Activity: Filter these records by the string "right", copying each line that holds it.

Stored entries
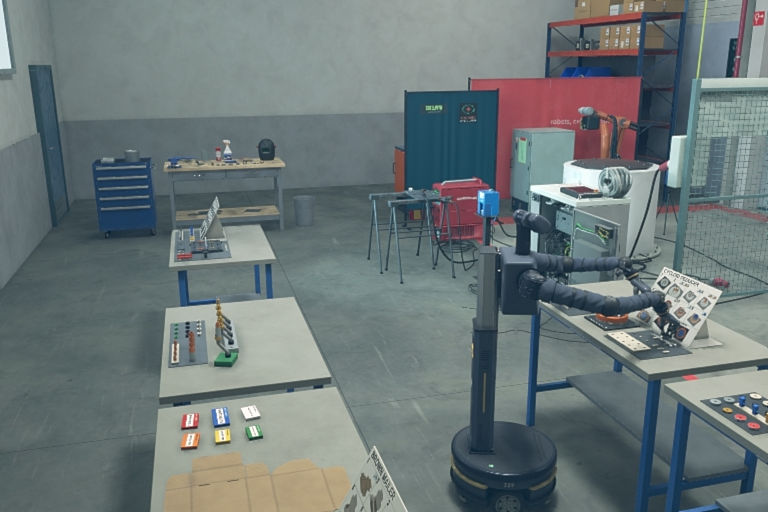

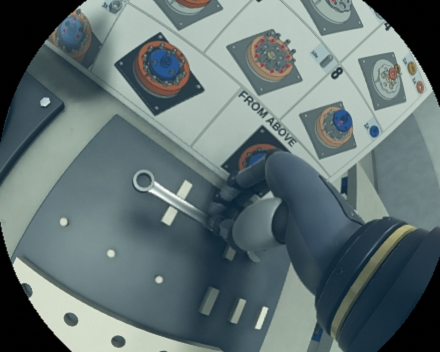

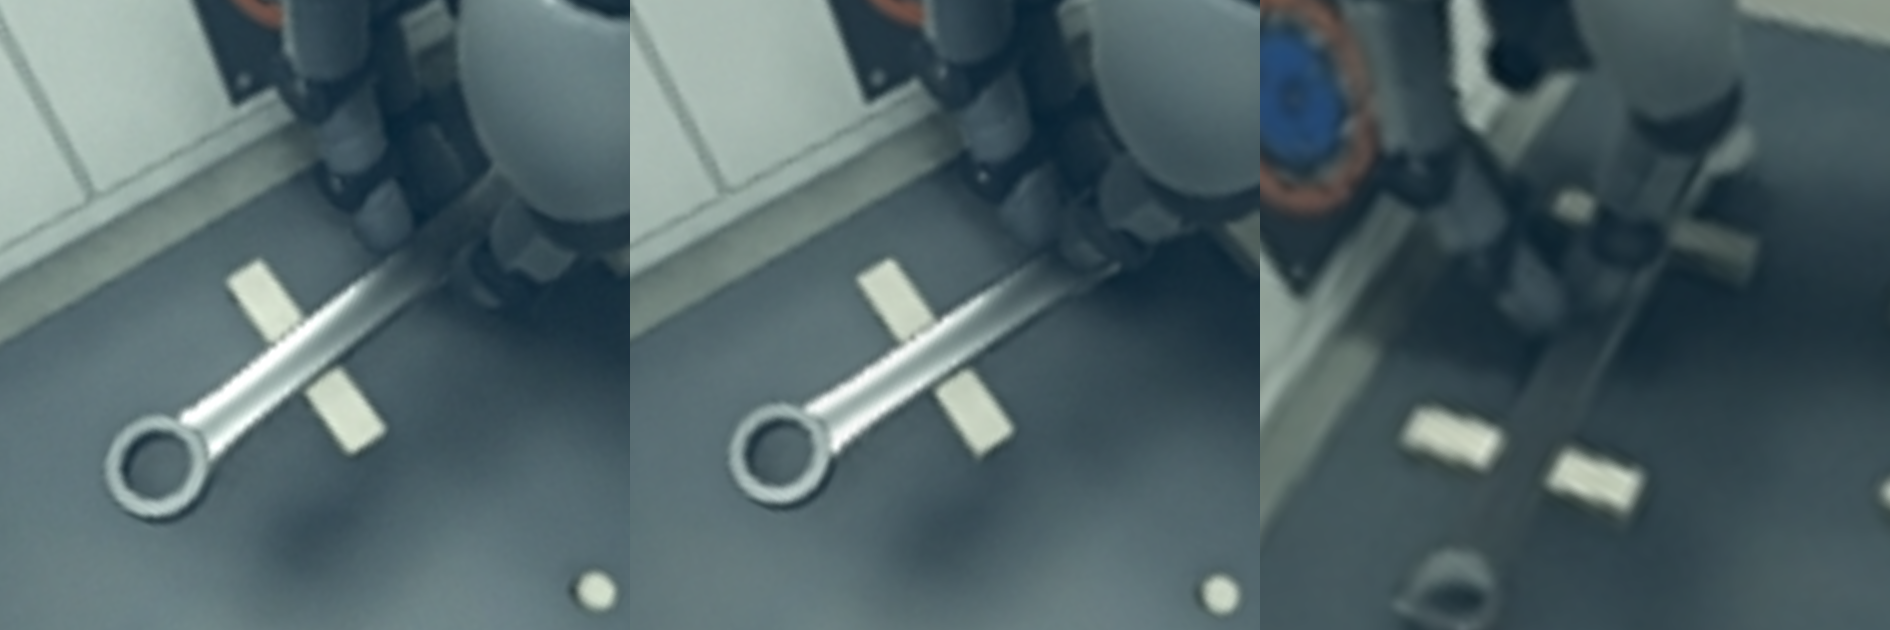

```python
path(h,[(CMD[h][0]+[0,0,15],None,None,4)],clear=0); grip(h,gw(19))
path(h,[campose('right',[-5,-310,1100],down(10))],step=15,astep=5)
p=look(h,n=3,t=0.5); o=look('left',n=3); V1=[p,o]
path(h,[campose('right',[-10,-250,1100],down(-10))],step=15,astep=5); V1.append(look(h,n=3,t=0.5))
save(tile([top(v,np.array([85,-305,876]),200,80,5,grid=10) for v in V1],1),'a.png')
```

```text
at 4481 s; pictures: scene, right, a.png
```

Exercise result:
path(h,[campose('right',[-5,-310,1100],down(10))],step=15,astep=5)
path(h,[campose('right',[-10,-250,1100],down(-10))],step=15,astep=5); V1.append(look(h,n=3,t=0.5))
at 4481 s; pictures: scene, right, a.png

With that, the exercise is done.